I had been using CompuServe as a paid online service that permitted me to have an Internet email address.  Some time around 1994, they offered dial-up Internet access using the Point-to-Point Protocol (PPP).  You logged into CompuServe normally, then issued the command GO PPP.  Then, you fired up Trumpet Winsock to provide a TCP stack that permitted TCP access through the service.

I began viewing these new-to-me websites using SPRY Mosaic as the browser.  I picked up a book on HTML.  I got a shell account with a newly formed Internet Service Provider (ISP) and I stood up my first web page.  I learned how to write Perl and C Common Gateway Interface (CGI) code from the NCSA web server documentation.

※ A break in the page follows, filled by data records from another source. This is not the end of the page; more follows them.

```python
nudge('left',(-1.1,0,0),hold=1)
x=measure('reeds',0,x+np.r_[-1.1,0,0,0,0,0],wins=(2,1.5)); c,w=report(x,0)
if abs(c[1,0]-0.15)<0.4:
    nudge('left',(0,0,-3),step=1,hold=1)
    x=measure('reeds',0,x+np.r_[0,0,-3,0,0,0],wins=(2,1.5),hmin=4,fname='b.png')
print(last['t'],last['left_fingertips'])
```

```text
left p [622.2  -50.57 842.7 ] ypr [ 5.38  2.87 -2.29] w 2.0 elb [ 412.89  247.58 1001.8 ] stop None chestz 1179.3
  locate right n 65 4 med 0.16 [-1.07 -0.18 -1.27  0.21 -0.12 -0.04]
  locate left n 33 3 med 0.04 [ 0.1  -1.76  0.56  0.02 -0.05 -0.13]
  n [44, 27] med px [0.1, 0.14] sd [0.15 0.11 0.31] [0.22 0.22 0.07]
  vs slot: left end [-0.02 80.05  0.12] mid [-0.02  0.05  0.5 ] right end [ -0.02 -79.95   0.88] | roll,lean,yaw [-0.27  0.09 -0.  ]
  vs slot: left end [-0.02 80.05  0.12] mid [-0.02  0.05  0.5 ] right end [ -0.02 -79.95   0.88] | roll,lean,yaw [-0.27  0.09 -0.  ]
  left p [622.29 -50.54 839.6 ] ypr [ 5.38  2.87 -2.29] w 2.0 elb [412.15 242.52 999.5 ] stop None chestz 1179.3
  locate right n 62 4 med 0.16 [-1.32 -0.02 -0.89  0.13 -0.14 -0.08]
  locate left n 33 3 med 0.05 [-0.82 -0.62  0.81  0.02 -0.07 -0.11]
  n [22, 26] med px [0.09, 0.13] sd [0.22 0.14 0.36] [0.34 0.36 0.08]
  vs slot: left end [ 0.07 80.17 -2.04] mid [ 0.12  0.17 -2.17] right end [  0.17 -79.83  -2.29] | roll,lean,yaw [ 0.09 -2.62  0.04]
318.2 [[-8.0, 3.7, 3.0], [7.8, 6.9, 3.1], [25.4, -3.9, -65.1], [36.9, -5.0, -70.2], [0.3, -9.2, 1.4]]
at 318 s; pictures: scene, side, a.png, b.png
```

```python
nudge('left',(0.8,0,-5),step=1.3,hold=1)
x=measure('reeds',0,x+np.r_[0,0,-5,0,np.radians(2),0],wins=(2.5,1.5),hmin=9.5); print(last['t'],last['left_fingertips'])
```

I liked working on Internet code so much that I left my job for employment as an Internet coding consultant.  I wrote a few CGI programs for clients and I taught a few HTML classes.  I was already teaching programming classes at my alma mater tech school.  I soon began to teach HTML and web programming there.

In the mid-1990s, I had published what I believe to be one of the first web (CGI) programming articles in print in a special edition of Dr. Dobb's Journal.

My technical pastimes have continued over these last 25 years.

Over time, my personal definition of "hacker" has come to mean someone who acquires technical intimacy with a system or systems by amassing enough knowledge to exploit previously untapped potential of said systems.

Cintaks Airer remains engaged in a career in the financial computing industry.  He likes to tinker with a variety of programming languages.  While he uses Rust, Go, and other modern niceties, he's looking forward to writing his first lines of 6809 assembly code soon.